Shuai-Bing Zhang, Zhong-Liu Wu
Bioresource technology 2011 v.102 no.2 pp. 2093-2096
thermal stability, Aspergillus niger, energy, Komagataella pastoris, esterases, amino acid substitution, amino acids, hydrolysis, site-directed mutagenesis, algorithms, half life
Feruloyl esterases are key enzymes involved in the complete hydrolysis of hemicellulose. In order to improve the thermostability of feruloyl esterase A (FaeA) from Aspergillus niger CIB 423.1, the PoPMuSiC algorithm was applied to predict the folding free energy change (ΔΔG) of amino acid substitutions.
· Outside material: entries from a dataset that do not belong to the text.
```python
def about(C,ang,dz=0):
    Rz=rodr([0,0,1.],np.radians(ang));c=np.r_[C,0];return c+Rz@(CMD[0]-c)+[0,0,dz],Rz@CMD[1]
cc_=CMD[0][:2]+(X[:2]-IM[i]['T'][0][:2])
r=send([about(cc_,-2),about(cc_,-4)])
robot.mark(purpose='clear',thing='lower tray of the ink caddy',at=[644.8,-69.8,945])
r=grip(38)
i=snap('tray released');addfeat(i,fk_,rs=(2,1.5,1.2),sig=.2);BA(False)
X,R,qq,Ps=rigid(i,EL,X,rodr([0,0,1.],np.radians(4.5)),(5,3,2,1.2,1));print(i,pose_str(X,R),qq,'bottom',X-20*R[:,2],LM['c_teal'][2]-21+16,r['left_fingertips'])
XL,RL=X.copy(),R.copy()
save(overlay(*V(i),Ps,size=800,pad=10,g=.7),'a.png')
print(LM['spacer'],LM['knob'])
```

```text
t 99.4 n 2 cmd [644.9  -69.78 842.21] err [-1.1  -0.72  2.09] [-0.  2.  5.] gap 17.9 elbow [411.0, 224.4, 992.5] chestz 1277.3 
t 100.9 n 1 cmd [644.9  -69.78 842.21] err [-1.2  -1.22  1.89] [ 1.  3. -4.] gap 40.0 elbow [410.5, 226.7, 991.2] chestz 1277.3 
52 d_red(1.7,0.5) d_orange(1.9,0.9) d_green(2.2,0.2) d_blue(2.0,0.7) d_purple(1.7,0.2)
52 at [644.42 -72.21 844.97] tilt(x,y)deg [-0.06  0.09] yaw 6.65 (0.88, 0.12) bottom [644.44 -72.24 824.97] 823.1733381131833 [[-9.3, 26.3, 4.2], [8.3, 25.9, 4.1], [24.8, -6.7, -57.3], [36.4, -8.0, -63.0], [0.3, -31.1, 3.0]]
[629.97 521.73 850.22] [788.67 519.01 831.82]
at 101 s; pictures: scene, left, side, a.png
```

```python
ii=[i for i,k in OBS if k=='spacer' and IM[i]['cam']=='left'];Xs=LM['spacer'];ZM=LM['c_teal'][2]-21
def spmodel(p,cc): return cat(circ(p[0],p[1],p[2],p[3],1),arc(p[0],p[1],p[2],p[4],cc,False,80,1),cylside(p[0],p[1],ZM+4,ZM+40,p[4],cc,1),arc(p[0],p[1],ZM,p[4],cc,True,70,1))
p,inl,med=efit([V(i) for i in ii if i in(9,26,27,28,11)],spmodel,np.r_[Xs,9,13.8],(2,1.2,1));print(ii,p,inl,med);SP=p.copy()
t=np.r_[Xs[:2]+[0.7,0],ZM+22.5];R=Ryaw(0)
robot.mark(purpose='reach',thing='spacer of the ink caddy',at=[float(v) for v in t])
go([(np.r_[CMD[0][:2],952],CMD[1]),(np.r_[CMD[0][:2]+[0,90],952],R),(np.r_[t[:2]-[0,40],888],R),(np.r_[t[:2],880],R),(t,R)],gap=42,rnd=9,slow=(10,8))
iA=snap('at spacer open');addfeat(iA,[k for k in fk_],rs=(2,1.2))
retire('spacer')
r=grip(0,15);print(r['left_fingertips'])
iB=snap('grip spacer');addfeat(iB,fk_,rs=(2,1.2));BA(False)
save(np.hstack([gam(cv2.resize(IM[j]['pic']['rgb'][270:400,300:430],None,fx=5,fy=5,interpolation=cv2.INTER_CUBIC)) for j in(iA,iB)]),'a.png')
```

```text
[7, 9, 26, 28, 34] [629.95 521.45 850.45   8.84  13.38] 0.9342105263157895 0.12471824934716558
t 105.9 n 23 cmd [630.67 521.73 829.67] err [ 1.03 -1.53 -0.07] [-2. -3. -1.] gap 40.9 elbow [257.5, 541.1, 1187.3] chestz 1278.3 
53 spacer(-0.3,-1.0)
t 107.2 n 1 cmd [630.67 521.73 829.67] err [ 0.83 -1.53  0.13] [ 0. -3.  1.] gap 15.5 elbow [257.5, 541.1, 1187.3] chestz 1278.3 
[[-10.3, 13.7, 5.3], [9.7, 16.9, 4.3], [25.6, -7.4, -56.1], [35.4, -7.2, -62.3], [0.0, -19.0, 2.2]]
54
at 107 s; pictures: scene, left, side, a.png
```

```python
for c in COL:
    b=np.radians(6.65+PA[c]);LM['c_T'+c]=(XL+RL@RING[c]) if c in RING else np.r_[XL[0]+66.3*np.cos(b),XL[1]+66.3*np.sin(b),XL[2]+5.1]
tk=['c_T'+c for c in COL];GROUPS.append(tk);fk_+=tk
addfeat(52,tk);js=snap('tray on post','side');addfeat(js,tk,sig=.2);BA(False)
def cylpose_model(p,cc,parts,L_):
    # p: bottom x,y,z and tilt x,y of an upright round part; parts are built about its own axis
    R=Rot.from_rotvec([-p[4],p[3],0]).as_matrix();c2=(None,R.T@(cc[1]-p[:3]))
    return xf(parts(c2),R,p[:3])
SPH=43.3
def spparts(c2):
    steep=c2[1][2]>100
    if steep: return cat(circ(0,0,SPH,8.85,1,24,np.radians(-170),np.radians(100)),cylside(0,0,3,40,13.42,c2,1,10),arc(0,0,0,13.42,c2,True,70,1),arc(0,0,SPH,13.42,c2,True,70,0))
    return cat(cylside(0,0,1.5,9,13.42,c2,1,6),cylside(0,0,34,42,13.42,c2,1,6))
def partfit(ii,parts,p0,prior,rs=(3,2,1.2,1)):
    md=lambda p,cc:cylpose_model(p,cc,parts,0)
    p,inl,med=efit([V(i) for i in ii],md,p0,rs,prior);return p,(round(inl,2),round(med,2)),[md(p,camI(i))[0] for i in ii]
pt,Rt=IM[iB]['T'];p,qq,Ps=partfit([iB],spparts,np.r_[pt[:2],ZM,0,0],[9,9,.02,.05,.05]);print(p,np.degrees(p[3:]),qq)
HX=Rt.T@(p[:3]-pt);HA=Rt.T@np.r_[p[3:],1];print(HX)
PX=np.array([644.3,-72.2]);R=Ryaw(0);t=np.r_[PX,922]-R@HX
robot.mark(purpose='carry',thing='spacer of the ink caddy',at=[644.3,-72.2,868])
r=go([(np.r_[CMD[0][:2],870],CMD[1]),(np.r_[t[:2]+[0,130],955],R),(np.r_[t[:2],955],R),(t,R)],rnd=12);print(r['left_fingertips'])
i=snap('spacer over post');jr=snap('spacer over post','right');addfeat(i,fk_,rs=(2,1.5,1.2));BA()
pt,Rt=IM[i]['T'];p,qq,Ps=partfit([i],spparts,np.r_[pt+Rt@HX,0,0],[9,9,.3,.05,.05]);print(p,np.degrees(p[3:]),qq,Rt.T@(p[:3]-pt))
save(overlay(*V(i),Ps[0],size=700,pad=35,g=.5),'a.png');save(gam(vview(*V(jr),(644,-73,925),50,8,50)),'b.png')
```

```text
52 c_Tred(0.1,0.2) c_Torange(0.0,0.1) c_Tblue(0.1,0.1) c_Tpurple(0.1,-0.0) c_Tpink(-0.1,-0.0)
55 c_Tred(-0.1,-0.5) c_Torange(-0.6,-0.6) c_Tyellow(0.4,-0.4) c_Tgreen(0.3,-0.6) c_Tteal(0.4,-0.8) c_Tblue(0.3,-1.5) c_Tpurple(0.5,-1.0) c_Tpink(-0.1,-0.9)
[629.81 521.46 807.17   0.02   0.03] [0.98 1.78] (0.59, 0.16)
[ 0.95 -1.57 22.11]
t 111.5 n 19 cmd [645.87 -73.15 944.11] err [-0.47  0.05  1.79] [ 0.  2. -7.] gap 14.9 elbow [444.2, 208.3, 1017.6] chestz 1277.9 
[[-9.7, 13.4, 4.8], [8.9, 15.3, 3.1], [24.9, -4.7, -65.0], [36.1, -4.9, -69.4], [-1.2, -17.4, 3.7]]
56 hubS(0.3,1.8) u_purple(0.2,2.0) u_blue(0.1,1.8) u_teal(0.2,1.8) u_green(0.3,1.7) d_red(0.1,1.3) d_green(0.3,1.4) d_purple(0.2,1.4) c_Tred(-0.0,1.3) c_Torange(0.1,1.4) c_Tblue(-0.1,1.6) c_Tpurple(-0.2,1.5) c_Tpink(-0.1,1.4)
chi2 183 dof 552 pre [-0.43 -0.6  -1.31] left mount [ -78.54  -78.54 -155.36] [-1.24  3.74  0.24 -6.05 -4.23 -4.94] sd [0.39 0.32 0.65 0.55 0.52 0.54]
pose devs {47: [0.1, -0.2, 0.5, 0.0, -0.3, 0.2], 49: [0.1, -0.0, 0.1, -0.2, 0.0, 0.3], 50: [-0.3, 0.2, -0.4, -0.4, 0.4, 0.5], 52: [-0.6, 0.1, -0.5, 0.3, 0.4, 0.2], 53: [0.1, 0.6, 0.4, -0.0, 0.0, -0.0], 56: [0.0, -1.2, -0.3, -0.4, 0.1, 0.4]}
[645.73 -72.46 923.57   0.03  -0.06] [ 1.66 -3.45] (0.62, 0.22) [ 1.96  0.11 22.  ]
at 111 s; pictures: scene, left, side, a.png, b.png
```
Four amino acid substitutions (S92A, D93G, D174A and S187F) were introduced into the enzyme by site-directed mutagenesis and the enzymes were produced in Pichia pastoris KM71. No obvious changes in thermal stability resulted from substitutions S92A and D174A, but, compared to the wild-type enzyme which has a half-life of inactivation of 8min, the half-lives of enzymes with a D93G or S187F substitution increased to 9.4 and 60.5min, respectively. The double mutant D93G/S187F displayed a synergistic effect with a t₁/₂ value of 77.0min. It also displayed over 10-fold increase in catalytic turnover frequency. The result will benefit further investigation of the thermostability of feruloyl esterase A.